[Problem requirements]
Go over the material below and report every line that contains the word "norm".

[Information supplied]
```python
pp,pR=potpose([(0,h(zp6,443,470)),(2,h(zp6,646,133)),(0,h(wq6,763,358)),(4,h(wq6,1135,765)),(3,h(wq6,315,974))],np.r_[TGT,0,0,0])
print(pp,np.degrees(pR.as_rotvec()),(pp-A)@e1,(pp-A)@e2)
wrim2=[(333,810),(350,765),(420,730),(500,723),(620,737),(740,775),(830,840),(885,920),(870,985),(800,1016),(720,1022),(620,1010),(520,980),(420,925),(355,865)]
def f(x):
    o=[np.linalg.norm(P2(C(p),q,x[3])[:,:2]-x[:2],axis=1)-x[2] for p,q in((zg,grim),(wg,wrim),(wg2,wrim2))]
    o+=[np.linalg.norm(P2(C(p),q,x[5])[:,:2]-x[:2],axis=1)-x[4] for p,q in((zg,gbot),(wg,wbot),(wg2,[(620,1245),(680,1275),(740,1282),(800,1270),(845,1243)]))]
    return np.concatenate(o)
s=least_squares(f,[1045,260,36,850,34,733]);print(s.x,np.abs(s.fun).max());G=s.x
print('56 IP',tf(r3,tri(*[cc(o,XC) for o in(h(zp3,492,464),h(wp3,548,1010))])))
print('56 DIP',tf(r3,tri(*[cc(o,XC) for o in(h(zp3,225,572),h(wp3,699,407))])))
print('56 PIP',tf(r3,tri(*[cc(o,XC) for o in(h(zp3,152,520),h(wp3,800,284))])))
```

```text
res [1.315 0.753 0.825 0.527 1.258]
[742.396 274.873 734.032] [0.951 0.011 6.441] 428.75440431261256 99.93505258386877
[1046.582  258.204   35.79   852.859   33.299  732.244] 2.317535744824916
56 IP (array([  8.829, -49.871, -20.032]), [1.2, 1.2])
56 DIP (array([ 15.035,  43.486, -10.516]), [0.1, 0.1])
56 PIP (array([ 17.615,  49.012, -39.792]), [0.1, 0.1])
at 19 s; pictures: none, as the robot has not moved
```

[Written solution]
    o=[np.linalg.norm(P2(C(p),q,x[3])[:,:2]-x[:2],axis=1)-x[2] for p,q in((zg,grim),(wg,wrim),(wg2,wrim2))]
    o+=[np.linalg.norm(P2(C(p),q,x[5])[:,:2]-x[:2],axis=1)-x[4] for p,q in((zg,gbot),(wg,wbot),(wg2,[(620,1245),(680,1275),(740,1282),(800,1270),(845,1243)]))]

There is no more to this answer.